Interesting article from VLW:
By Deborah Elkins
Published: February 8, 2011
By Deborah Elkins
Published: February 8, 2011
On rehearing en banc, the Court of Appeals upholds a trial court’s conclusion that defendant’s statement, “That’s what I want, a lawyer,” was not a request for counsel that should have been honored by police, because the circumstances surrounding the request indicated defendant may have been asking for an attorney to represent him in court, not to represent him during custodial interrogation.
We hold defendant’s statement was ambiguous because the circumstances leading up to defendant’s statement made it unclear whether he had requested the presence of an attorney during custodial interrogation, or whether he had simply expressed his desire to have an attorney appointed to represent him at trial.
Because of this ambiguity, we conclude the police were permitted to ask defendant limited questions solely for the purpose of clarifying the statement. We hold that police did not violate defendant’s right to counsel under Miranda, and therefore affirm his conviction for robbery, conspiracy, malicious bodily injury, murder and use of a firearm.
Defendant’s statement requesting counsel was certainly unequivocal in content; however, equivocation and ambiguity are two distinct concepts that each warrant our review. Unlike equivocation, ambiguity arises from the circumstances leading up to the statement, along with the statement itself, rather than the words of the statement alone. Here, we must evaluate whether the circumstances could render a suspect’s statement ambiguous, even if the statement’s words are unequivocal.
When we evaluate the specific circumstances of this case, we conclude that the two investigators, as police officers familiar with the circumstances, could reasonably have considered defendant’s request to be ambiguous – that it was just as likely defendant was referring to his desire to have an attorney appointed to represent him before the court as it was that he was requesting an attorney to be present before further questioning.
During his first interrogation, defendant never expressed a desire to have an attorney present during the interrogation. Therefore it was reasonable for the investigators to infer that they had built a rapport with defendant and that he was willing to speak with them without an attorney present. The investigators did not instigate their second meeting with defendant; rather, defendant specifically asked to speak to one of the investigators. Defendant expressed an interest in being released so he could see his young son.
The investigator later had defendant brought over to the police station to talk with him and the other investigator. At that time, both investigators understood that defendant had been transferred for advisement and that once defendant made an appearance in court – whenever that might be – the court would appoint him an attorney.
Since defendant had not previously requested the presence of counsel, and since he had instigated the second meeting, the investigators could have reasonably wondered whether defendant wanted a lawyer present before he talked to them, or whether he wanted a lawyer to aid him with adversarial judicial proceedings. Under the facts of this case, we hold the investigators could have reasonably viewed defendant’s statement as ambiguous, and thus they were permitted to ask defendant clarifying questions when he made that objectively ambiguous statement.

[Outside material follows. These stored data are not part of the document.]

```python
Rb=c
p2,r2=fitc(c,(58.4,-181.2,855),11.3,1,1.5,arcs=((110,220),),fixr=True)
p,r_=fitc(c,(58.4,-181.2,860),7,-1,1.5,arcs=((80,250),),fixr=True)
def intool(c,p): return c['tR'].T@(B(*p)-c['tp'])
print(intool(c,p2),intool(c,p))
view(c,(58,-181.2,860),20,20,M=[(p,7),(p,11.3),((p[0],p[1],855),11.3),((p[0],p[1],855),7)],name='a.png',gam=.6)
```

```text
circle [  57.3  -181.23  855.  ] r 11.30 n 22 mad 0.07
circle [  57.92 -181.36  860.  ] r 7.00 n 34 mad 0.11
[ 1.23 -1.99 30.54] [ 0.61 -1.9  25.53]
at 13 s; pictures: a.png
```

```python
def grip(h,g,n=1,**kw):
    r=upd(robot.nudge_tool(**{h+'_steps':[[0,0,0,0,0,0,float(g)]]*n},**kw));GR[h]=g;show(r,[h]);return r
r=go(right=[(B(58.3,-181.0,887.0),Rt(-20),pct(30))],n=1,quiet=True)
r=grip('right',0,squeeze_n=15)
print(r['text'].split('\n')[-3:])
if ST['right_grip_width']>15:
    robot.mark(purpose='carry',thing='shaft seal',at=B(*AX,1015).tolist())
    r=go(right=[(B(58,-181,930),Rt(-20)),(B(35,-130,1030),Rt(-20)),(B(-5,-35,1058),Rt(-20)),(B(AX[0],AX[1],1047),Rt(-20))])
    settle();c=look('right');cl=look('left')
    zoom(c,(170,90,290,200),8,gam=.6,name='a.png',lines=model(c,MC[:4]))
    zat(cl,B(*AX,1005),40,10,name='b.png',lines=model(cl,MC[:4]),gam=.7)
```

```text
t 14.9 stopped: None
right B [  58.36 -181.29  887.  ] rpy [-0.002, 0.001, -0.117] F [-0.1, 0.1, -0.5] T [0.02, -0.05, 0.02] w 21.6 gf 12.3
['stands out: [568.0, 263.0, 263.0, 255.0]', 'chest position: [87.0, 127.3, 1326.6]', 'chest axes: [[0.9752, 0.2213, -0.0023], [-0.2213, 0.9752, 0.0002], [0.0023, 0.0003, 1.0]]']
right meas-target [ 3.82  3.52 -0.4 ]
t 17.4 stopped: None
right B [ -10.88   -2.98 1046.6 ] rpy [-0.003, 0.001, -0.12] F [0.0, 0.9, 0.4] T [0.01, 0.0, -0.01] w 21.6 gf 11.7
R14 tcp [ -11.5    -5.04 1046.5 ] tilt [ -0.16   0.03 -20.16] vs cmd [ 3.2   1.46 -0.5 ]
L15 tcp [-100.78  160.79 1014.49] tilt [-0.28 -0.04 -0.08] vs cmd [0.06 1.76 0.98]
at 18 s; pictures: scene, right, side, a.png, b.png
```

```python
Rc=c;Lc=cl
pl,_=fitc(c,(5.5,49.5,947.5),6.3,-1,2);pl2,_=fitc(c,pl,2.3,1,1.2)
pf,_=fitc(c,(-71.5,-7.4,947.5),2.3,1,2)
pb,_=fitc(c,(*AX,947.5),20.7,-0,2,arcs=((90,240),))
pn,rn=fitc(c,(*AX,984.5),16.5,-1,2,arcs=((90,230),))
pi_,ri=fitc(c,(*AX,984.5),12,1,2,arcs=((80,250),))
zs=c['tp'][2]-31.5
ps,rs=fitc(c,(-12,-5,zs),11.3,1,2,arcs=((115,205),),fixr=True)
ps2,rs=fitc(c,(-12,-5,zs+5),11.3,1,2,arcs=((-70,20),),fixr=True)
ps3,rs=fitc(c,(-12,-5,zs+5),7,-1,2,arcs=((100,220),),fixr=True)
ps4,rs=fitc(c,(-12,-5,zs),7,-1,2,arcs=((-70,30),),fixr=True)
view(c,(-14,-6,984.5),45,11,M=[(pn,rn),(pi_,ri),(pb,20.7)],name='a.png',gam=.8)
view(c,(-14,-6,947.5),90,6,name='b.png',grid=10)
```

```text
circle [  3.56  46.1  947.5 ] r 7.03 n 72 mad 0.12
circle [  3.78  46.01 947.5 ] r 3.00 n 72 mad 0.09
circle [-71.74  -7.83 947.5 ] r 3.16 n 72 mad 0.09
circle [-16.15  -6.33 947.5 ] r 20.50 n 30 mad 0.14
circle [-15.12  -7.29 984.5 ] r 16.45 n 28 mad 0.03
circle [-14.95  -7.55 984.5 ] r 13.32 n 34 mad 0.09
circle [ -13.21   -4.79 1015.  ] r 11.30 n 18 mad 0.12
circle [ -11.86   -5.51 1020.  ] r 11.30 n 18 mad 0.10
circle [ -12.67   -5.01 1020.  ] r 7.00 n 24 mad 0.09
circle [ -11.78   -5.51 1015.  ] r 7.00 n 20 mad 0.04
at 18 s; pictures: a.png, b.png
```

Denial of motion to suppress and convictions affirmed.
Dissent
Elder, J., joined by Felton, C.J.; Frank & Alston, JJ.: I agree generally with the majority’s analysis of the applicable legal principles as far as they go, but I believe the majority overlooks some of the undisputed facts in the record and also fails to apply an important legal principle to those facts. The majority concludes the investigators “merely clarified” defendant’s ambiguous statement, which was both the legally allowable and legally prudent response to that statement. Although it may have been prudent for the detectives to continue questioning defendant if they hoped to elicit an incriminating confession from an unrepresented defendant, I would hold their doing so was not in fact legally allowable.
Defendant’s statement, “That’s what I want, a lawyer, man,” was not remotely ambiguous, either in the abstract or in the context in which it was uttered in this case. To the contrary, it constituted an unequivocal invocation of defendant’s Fifth Amendment right to have counsel present during the custodial interrogation defendant was about to undergo. The investigators were required to cease their interrogation of defendant immediately, and the confession they elicited during the uncounseled interrogation that followed violated defendant’s Fifth Amendment rights.
I respectfully dissent from the majority’s decision affirming admission of defendant’s uncounseled confession.
Stevens v. Commonwealth (Petty, J.) No. 0266-09-3, Feb. 1, 2011; Pittsylvania County Cir.Ct. (Strauss) Larry Gott for appellant; Josephine F. Whalen, AAG II, for appellee. VLW 011-7-031, 22 pp.